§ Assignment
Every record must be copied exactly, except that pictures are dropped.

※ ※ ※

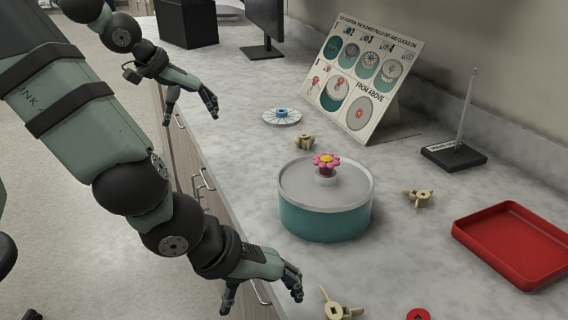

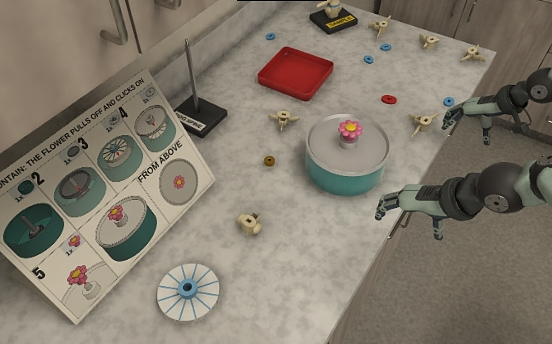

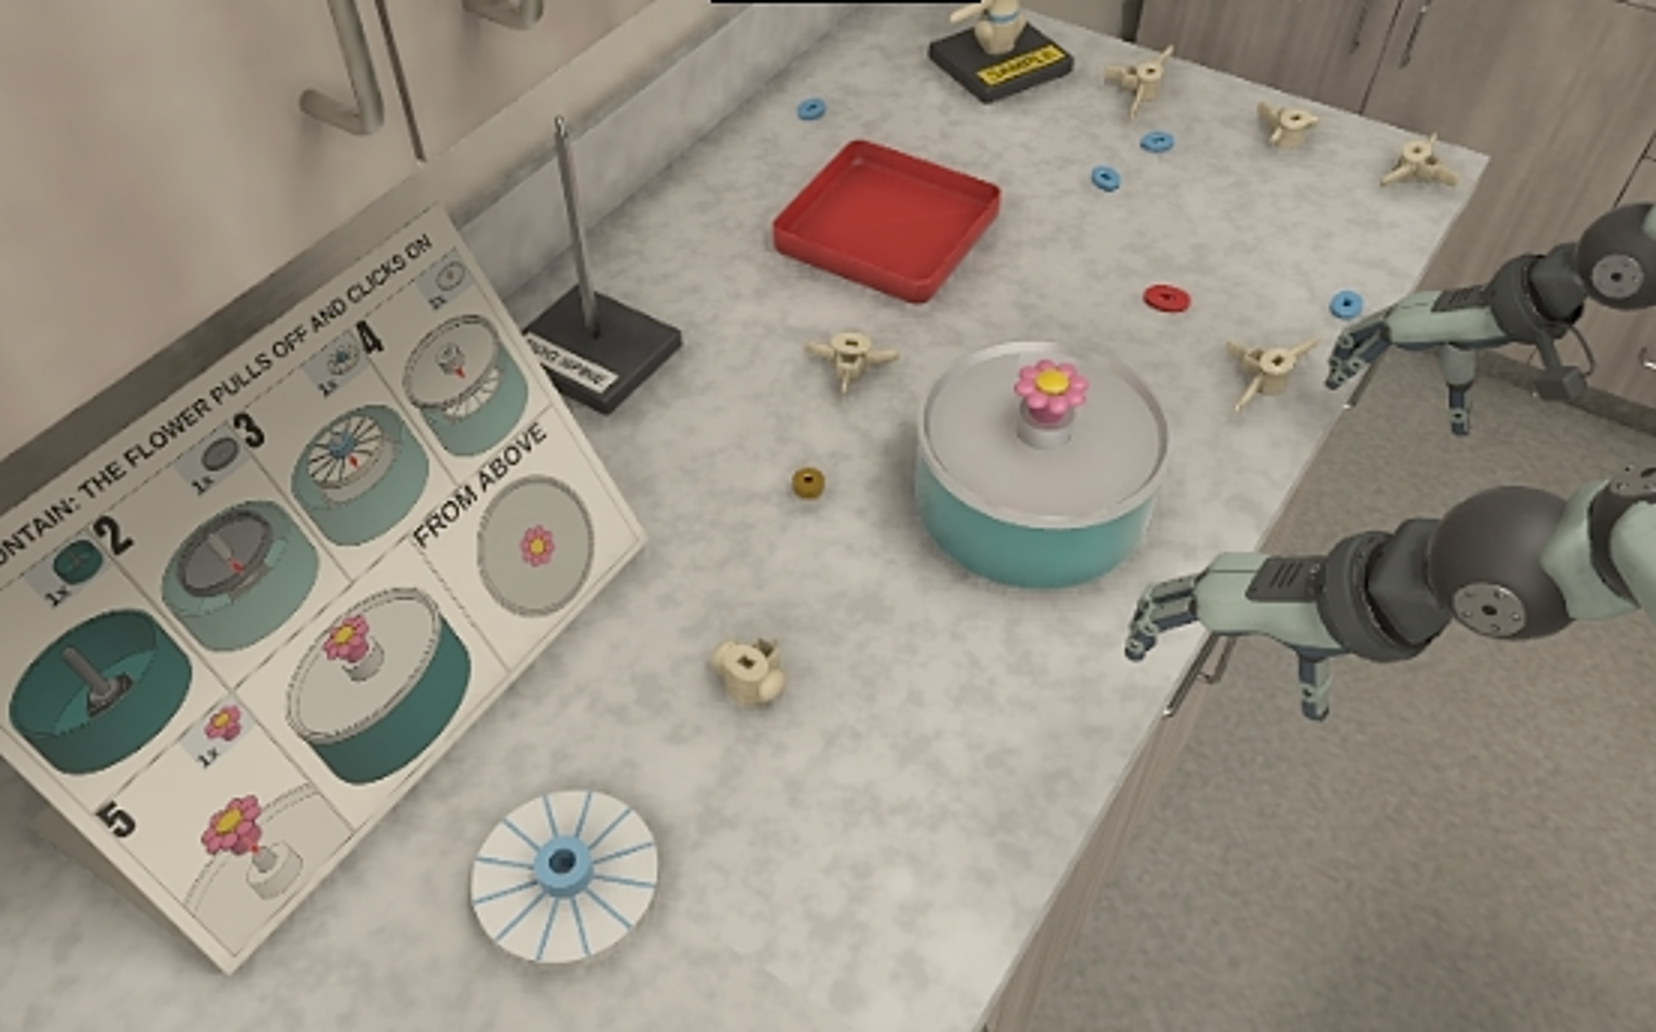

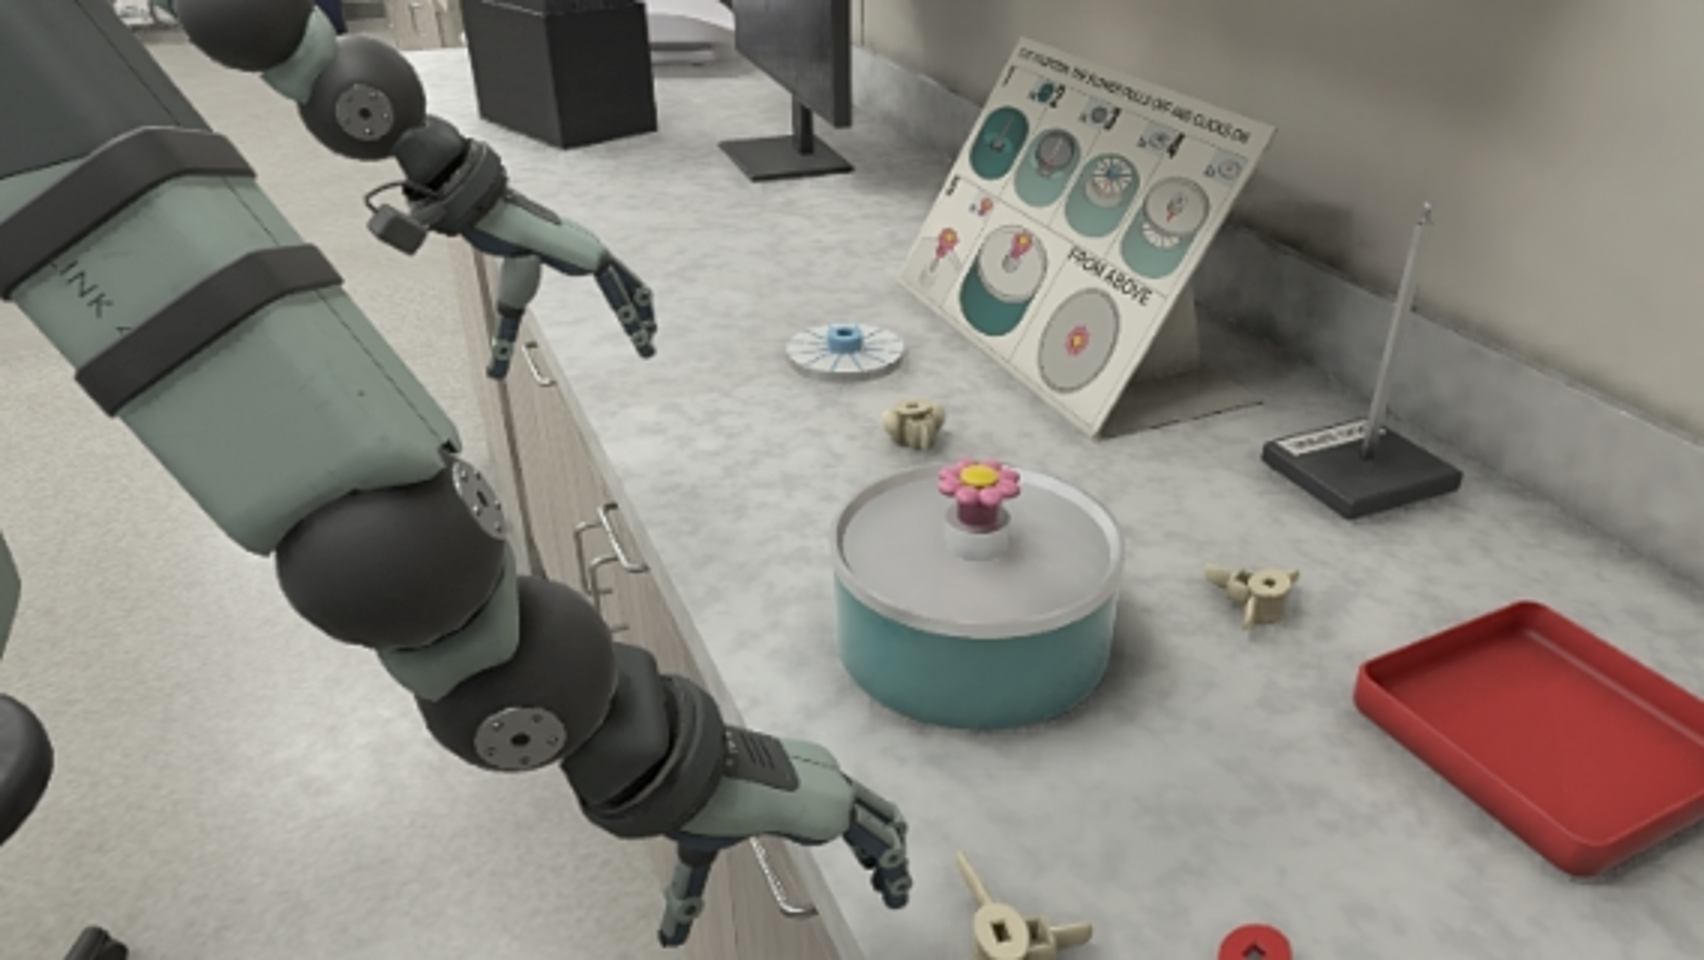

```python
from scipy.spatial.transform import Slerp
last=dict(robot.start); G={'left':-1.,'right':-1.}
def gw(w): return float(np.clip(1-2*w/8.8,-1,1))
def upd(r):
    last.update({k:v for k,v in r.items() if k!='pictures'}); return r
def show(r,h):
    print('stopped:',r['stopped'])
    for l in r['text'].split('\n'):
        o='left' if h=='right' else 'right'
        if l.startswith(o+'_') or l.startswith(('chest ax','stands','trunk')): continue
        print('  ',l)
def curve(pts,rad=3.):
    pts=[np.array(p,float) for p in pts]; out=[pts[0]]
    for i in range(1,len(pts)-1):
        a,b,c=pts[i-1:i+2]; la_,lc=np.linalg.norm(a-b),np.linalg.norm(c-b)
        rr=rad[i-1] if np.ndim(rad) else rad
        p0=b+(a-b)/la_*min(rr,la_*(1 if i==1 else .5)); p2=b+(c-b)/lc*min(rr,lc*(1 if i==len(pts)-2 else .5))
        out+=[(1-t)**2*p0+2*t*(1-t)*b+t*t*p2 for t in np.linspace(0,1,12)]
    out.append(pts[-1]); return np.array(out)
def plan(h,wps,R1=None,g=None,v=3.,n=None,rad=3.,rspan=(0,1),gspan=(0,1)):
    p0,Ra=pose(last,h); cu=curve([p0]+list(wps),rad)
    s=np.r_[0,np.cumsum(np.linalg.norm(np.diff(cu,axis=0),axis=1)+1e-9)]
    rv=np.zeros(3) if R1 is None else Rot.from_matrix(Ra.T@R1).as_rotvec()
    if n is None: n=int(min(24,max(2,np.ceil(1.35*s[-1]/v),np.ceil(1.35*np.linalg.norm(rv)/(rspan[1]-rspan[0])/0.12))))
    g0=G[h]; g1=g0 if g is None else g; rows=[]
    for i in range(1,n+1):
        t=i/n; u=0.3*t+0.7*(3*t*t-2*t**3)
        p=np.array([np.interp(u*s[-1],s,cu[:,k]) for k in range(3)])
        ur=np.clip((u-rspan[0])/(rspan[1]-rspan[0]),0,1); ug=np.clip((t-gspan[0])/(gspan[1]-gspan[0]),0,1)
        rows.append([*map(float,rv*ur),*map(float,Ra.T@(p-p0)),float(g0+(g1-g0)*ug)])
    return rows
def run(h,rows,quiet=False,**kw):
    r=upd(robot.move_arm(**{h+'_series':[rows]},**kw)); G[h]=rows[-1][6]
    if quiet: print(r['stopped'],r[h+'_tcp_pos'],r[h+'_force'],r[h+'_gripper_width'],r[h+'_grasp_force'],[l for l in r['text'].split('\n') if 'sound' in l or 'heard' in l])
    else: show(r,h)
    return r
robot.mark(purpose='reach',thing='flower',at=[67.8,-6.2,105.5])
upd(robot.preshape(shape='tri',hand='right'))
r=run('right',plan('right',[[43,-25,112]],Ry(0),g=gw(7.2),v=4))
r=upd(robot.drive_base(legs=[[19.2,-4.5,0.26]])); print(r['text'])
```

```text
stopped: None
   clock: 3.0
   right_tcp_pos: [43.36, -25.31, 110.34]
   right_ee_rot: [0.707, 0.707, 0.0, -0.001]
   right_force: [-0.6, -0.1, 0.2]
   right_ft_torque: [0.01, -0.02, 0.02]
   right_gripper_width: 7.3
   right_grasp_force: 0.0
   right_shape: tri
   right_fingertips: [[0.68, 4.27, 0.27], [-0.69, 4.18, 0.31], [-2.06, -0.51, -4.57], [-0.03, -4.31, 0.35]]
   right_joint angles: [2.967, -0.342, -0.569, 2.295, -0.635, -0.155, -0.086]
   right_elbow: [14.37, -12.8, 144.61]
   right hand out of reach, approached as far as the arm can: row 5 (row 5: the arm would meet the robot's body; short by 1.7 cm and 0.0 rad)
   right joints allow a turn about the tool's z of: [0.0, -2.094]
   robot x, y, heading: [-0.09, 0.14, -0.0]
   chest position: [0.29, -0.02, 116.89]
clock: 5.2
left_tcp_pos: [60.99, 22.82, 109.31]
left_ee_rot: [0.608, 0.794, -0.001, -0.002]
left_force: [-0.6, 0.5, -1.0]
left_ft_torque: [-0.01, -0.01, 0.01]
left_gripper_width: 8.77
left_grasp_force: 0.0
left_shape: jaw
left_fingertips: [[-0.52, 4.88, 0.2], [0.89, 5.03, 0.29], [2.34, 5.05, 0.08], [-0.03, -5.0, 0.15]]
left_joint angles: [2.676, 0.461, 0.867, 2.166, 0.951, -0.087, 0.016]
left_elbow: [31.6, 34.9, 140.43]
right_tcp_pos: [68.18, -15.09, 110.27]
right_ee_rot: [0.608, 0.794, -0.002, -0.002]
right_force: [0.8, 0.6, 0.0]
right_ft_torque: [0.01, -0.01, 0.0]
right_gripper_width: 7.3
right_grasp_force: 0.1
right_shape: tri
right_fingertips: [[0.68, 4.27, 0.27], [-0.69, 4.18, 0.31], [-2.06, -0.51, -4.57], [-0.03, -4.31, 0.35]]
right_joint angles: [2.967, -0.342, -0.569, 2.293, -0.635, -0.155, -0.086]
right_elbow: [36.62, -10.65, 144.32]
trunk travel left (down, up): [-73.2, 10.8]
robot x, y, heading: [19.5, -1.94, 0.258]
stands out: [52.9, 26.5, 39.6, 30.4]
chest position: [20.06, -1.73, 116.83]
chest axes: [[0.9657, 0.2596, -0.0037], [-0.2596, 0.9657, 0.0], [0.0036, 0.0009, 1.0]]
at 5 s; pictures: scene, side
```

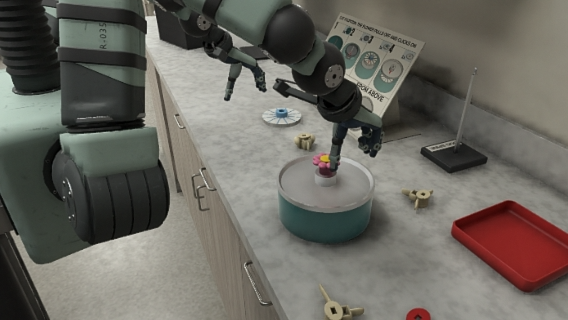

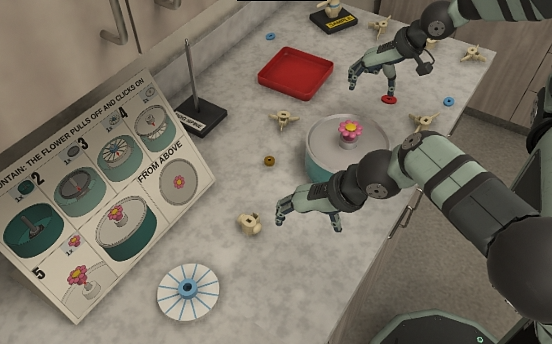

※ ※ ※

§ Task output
```python
from scipy.spatial.transform import Slerp
last=dict(robot.start); G={'left':-1.,'right':-1.}
def gw(w): return float(np.clip(1-2*w/8.8,-1,1))
def upd(r):
    last.update({k:v for k,v in r.items() if k!='pictures'}); return r
def show(r,h):
    print('stopped:',r['stopped'])
    for l in r['text'].split('\n'):
        o='left' if h=='right' else 'right'
        if l.startswith(o+'_') or l.startswith(('chest ax','stands','trunk')): continue
        print('  ',l)
def curve(pts,rad=3.):
    pts=[np.array(p,float) for p in pts]; out=[pts[0]]
    for i in range(1,len(pts)-1):
        a,b,c=pts[i-1:i+2]; la_,lc=np.linalg.norm(a-b),np.linalg.norm(c-b)
        rr=rad[i-1] if np.ndim(rad) else rad
        p0=b+(a-b)/la_*min(rr,la_*(1 if i==1 else .5)); p2=b+(c-b)/lc*min(rr,lc*(1 if i==len(pts)-2 else .5))
        out+=[(1-t)**2*p0+2*t*(1-t)*b+t*t*p2 for t in np.linspace(0,1,12)]
    out.append(pts[-1]); return np.array(out)
def plan(h,wps,R1=None,g=None,v=3.,n=None,rad=3.,rspan=(0,1),gspan=(0,1)):
    p0,Ra=pose(last,h); cu=curve([p0]+list(wps),rad)
    s=np.r_[0,np.cumsum(np.linalg.norm(np.diff(cu,axis=0),axis=1)+1e-9)]
    rv=np.zeros(3) if R1 is None else Rot.from_matrix(Ra.T@R1).as_rotvec()
    if n is None: n=int(min(24,max(2,np.ceil(1.35*s[-1]/v),np.ceil(1.35*np.linalg.norm(rv)/(rspan[1]-rspan[0])/0.12))))
    g0=G[h]; g1=g0 if g is None else g; rows=[]
    for i in range(1,n+1):
        t=i/n; u=0.3*t+0.7*(3*t*t-2*t**3)
        p=np.array([np.interp(u*s[-1],s,cu[:,k]) for k in range(3)])
        ur=np.clip((u-rspan[0])/(rspan[1]-rspan[0]),0,1); ug=np.clip((t-gspan[0])/(gspan[1]-gspan[0]),0,1)
        rows.append([*map(float,rv*ur),*map(float,Ra.T@(p-p0)),float(g0+(g1-g0)*ug)])
    return rows
def run(h,rows,quiet=False,**kw):
    r=upd(robot.move_arm(**{h+'_series':[rows]},**kw)); G[h]=rows[-1][6]
    if quiet: print(r['stopped'],r[h+'_tcp_pos'],r[h+'_force'],r[h+'_gripper_width'],r[h+'_grasp_force'],[l for l in r['text'].split('\n') if 'sound' in l or 'heard' in l])
    else: show(r,h)
    return r
robot.mark(purpose='reach',thing='flower',at=[67.8,-6.2,105.5])
upd(robot.preshape(shape='tri',hand='right'))
r=run('right',plan('right',[[43,-25,112]],Ry(0),g=gw(7.2),v=4))
r=upd(robot.drive_base(legs=[[19.2,-4.5,0.26]])); print(r['text'])
```

```text
stopped: None
   clock: 3.0
   right_tcp_pos: [43.36, -25.31, 110.34]
   right_ee_rot: [0.707, 0.707, 0.0, -0.001]
   right_force: [-0.6, -0.1, 0.2]
   right_ft_torque: [0.01, -0.02, 0.02]
   right_gripper_width: 7.3
   right_grasp_force: 0.0
   right_shape: tri
   right_fingertips: [[0.68, 4.27, 0.27], [-0.69, 4.18, 0.31], [-2.06, -0.51, -4.57], [-0.03, -4.31, 0.35]]
   right_joint angles: [2.967, -0.342, -0.569, 2.295, -0.635, -0.155, -0.086]
   right_elbow: [14.37, -12.8, 144.61]
   right hand out of reach, approached as far as the arm can: row 5 (row 5: the arm would meet the robot's body; short by 1.7 cm and 0.0 rad)
   right joints allow a turn about the tool's z of: [0.0, -2.094]
   robot x, y, heading: [-0.09, 0.14, -0.0]
   chest position: [0.29, -0.02, 116.89]
clock: 5.2
left_tcp_pos: [60.99, 22.82, 109.31]
left_ee_rot: [0.608, 0.794, -0.001, -0.002]
left_force: [-0.6, 0.5, -1.0]
left_ft_torque: [-0.01, -0.01, 0.01]
left_gripper_width: 8.77
left_grasp_force: 0.0
left_shape: jaw
left_fingertips: [[-0.52, 4.88, 0.2], [0.89, 5.03, 0.29], [2.34, 5.05, 0.08], [-0.03, -5.0, 0.15]]
left_joint angles: [2.676, 0.461, 0.867, 2.166, 0.951, -0.087, 0.016]
left_elbow: [31.6, 34.9, 140.43]
right_tcp_pos: [68.18, -15.09, 110.27]
right_ee_rot: [0.608, 0.794, -0.002, -0.002]
right_force: [0.8, 0.6, 0.0]
right_ft_torque: [0.01, -0.01, 0.0]
right_gripper_width: 7.3
right_grasp_force: 0.1
right_shape: tri
right_fingertips: [[0.68, 4.27, 0.27], [-0.69, 4.18, 0.31], [-2.06, -0.51, -4.57], [-0.03, -4.31, 0.35]]
right_joint angles: [2.967, -0.342, -0.569, 2.293, -0.635, -0.155, -0.086]
right_elbow: [36.62, -10.65, 144.32]
trunk travel left (down, up): [-73.2, 10.8]
robot x, y, heading: [19.5, -1.94, 0.258]
stands out: [52.9, 26.5, 39.6, 30.4]
chest position: [20.06, -1.73, 116.83]
chest axes: [[0.9657, 0.2596, -0.0037], [-0.2596, 0.9657, 0.0], [0.0036, 0.0009, 1.0]]
at 5 s; pictures: scene, side
```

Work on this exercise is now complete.